Newcastle University’s Water Security and Sustainable Hub, a multidisciplinary collaborative hub formed to solve some of the complex and pressing issues of the recent times. The hub has partners globally and aims to use their expertise and networks to deliver sustainable solutions to societal challenges. As a part of their educational initiative, they recently undertook a six-week hands-on-learning programme to equip children, to understand the global challenges emanating through ‘climate change’.
The initiative led by Professor Pauline Dixon and Dr Gopal Iyer along with a multidisciplinary team was undertaken at the Corbridge Middle School, with the support of the teachers, Meryl Batchelder and Marion Pound, passionate advocates of climate change themselves. Under the overarching theme of ‘climate change’ a six-week programme focusing on different themes was conceived by the team.

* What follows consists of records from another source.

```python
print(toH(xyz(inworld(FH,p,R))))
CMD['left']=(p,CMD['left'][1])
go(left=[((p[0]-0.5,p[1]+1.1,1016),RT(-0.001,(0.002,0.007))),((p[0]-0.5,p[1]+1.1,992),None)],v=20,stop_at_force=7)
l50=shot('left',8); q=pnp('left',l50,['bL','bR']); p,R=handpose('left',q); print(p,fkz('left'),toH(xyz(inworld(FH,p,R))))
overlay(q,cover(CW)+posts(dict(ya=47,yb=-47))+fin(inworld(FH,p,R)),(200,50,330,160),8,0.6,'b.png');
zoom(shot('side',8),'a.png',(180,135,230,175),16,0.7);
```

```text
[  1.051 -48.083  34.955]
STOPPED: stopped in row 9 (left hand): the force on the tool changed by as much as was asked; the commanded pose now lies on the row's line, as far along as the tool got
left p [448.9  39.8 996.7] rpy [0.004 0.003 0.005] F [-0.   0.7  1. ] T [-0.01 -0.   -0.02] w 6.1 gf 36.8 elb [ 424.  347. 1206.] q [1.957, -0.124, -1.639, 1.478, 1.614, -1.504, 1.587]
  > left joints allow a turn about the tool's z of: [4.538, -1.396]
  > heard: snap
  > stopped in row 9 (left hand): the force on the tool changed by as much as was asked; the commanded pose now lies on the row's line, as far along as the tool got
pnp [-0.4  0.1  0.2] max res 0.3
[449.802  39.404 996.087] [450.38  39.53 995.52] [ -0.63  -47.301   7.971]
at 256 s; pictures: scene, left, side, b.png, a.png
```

The themes comprised of:
Global collaborative networks and their impacts;
Water conservation and pollution prevention;
Soil protection and preservation;
Effects of air pollution and;
Understanding geospatial interventions through unmanned (uncrewed) air systems (UAS).

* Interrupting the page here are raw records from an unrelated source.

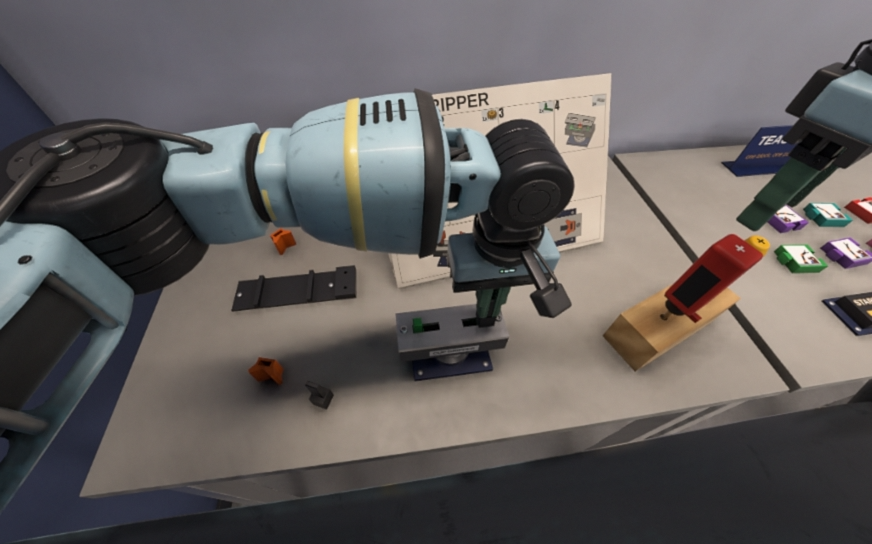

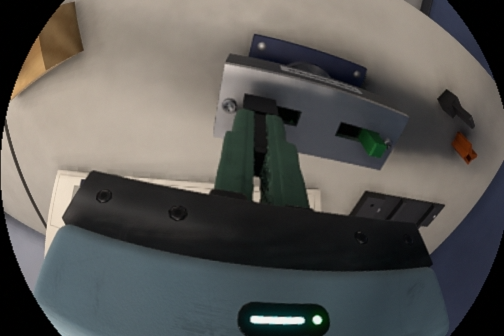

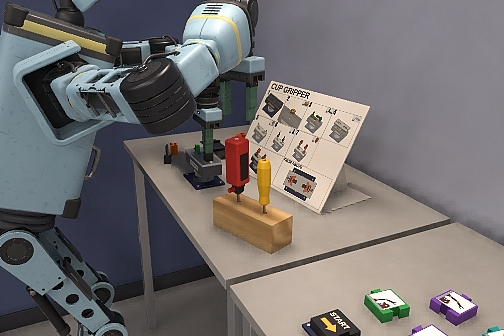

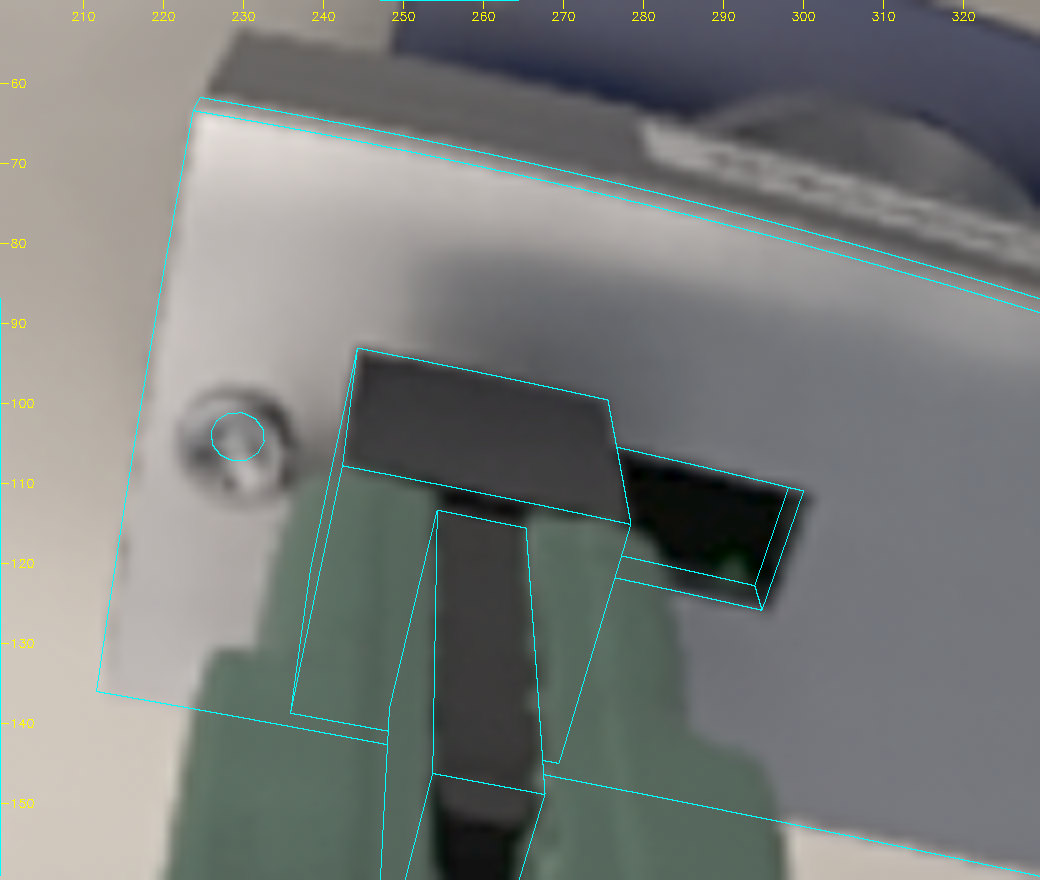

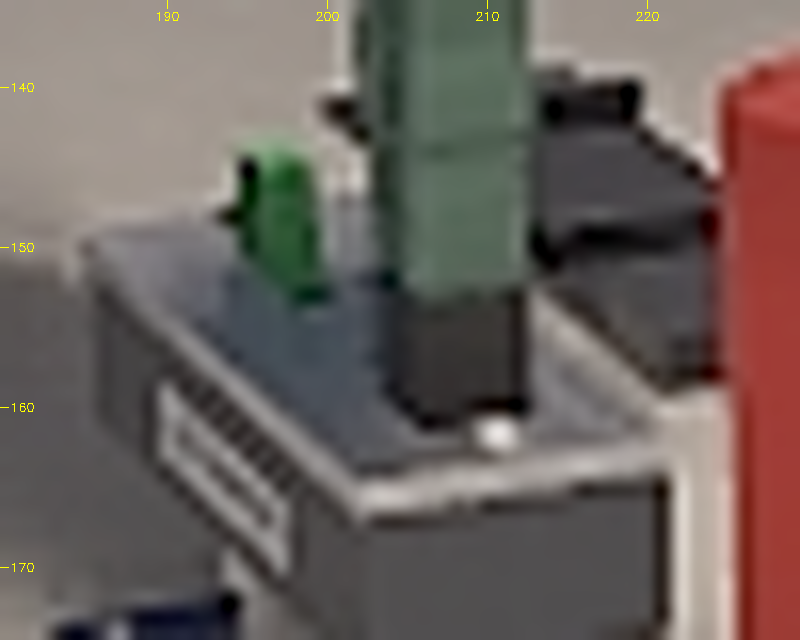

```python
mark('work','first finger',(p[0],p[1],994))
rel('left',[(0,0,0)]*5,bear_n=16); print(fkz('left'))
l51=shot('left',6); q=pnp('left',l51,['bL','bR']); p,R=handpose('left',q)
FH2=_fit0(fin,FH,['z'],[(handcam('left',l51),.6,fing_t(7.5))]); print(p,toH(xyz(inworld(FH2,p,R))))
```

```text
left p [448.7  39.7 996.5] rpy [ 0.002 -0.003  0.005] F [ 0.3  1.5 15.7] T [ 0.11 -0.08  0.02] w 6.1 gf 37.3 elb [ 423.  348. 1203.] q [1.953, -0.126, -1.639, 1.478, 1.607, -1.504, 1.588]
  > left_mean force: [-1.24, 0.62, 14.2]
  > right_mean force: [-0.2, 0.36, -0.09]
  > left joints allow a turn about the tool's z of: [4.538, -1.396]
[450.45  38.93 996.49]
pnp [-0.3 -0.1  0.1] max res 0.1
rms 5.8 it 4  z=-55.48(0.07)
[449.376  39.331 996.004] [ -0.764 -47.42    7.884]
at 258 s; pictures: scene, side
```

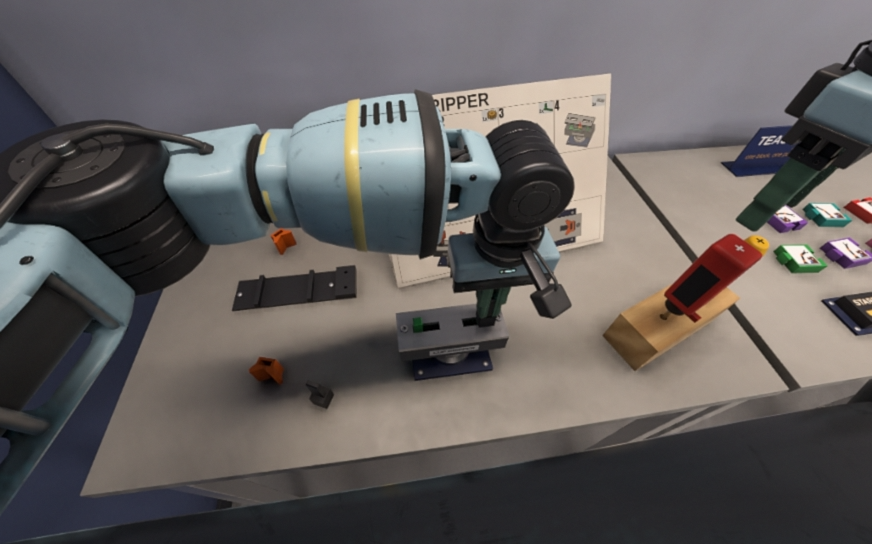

Dr Maria-Valasia Peppa, Research Associate at the Geospatial Engineering Group, led the session on geospatial interventions and discussed the crucial nature of UAS and the role that they play to detect the changes taking place on the land and water bodies due to advent of climate change. The session was divided into three parts:
demonstration of different type of UAS (fixed-wing and multi-rotors) and sensors that can be carried on-board and;
UAS flying operation at the school’s back yard.

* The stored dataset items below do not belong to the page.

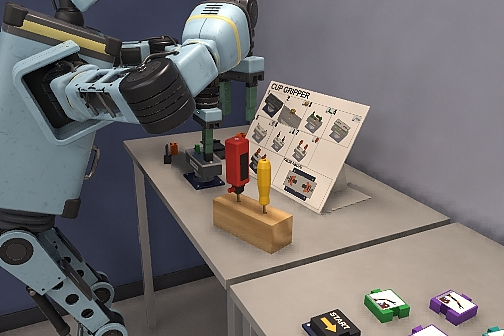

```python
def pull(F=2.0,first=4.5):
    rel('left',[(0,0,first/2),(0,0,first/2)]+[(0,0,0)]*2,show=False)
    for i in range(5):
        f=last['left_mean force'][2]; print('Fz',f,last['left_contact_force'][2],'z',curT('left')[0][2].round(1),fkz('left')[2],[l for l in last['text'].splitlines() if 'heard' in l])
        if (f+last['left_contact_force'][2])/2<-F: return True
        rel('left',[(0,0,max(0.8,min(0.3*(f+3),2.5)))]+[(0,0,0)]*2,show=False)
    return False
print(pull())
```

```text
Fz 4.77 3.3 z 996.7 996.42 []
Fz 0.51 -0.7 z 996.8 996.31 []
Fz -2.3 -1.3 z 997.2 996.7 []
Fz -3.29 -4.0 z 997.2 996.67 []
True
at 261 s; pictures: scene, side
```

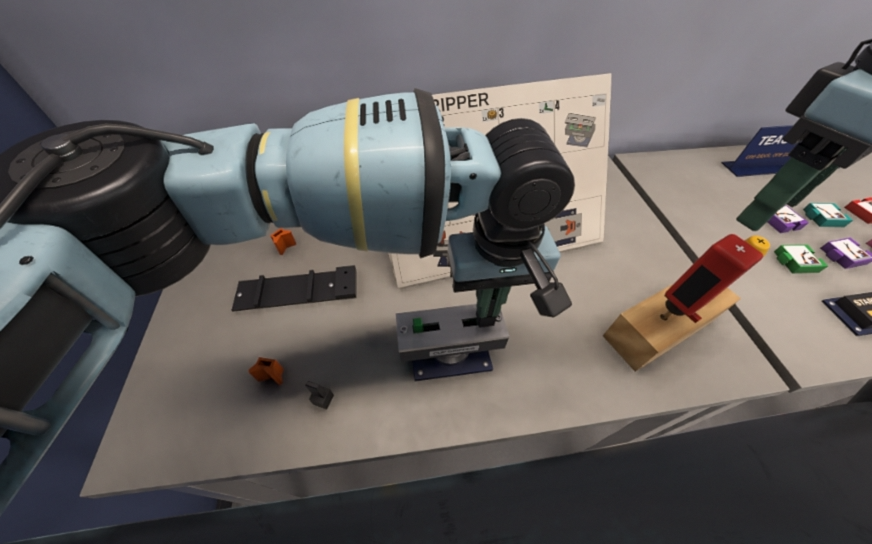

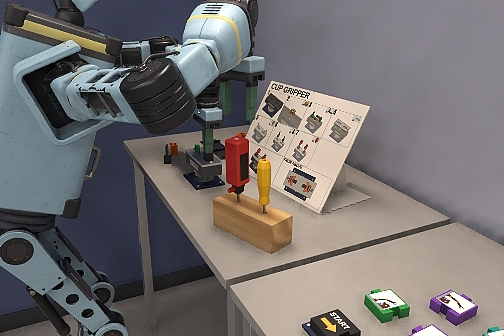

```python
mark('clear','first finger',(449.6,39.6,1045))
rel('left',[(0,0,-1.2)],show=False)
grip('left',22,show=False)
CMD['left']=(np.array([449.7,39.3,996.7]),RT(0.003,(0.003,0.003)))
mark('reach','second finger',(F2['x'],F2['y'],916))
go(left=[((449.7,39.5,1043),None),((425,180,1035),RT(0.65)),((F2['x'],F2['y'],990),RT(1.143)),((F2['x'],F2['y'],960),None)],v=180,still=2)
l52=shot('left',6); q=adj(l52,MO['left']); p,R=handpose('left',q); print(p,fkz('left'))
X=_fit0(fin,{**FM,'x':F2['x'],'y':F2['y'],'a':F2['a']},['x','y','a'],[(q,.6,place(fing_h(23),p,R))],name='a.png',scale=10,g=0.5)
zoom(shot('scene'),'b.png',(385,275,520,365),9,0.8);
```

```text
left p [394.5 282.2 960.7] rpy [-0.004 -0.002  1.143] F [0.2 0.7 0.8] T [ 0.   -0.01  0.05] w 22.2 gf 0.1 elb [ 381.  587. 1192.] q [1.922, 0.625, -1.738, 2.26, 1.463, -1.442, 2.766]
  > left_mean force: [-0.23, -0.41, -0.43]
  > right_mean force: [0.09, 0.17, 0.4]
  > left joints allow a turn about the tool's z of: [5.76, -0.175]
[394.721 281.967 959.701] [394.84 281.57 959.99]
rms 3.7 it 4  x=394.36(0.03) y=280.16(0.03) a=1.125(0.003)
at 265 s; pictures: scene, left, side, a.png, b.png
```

In particular, Dr M. V. Peppa discussed during the lecture the importance of using UAS for scientific purposes, with their ability to provide access to the areas that are too difficult or perilous for humans, and their ability to capture real-life landscapes with intricate details. To illustrate her point, she narrated the formation of lakes caused by glaciers melting in the Himalayas. Images captured with a fixed-wing UAS supported by researchers from ICIMOD, Nepal were stitched together to reconstruct a detailed 3D model of a particular glacial lake in the Himalayas. The 3D model can be viewed here.
During the demonstration session the students had an opportunity to interact with the UAS that the Newcastle team had brought with them. There were two different systems on display, the DJI M600 and the DJI Phantom 4 Pro. The DJI M600 UAS carries a thermal camera, the Workswell WIRIS Pro that captures thermogram observations compared to the DJI Phantom 4 Pro that is equipped with a built-in RGB compact camera capturing aerial imagery in visible electromagnetic wavelength. The DJI M600 UAS is a relatively heavy system suited for complex topography of inaccessible landscapes. The DJI Phantom 4 Pro is lightweight and easy to use, capable of capturing high quality imagery, suited for commercial, academic as well as leisure photography and videography. Students were allowed to explore the systems and Dr M. V. Peppa explained more about each of the UAS when the students interacted with them closely.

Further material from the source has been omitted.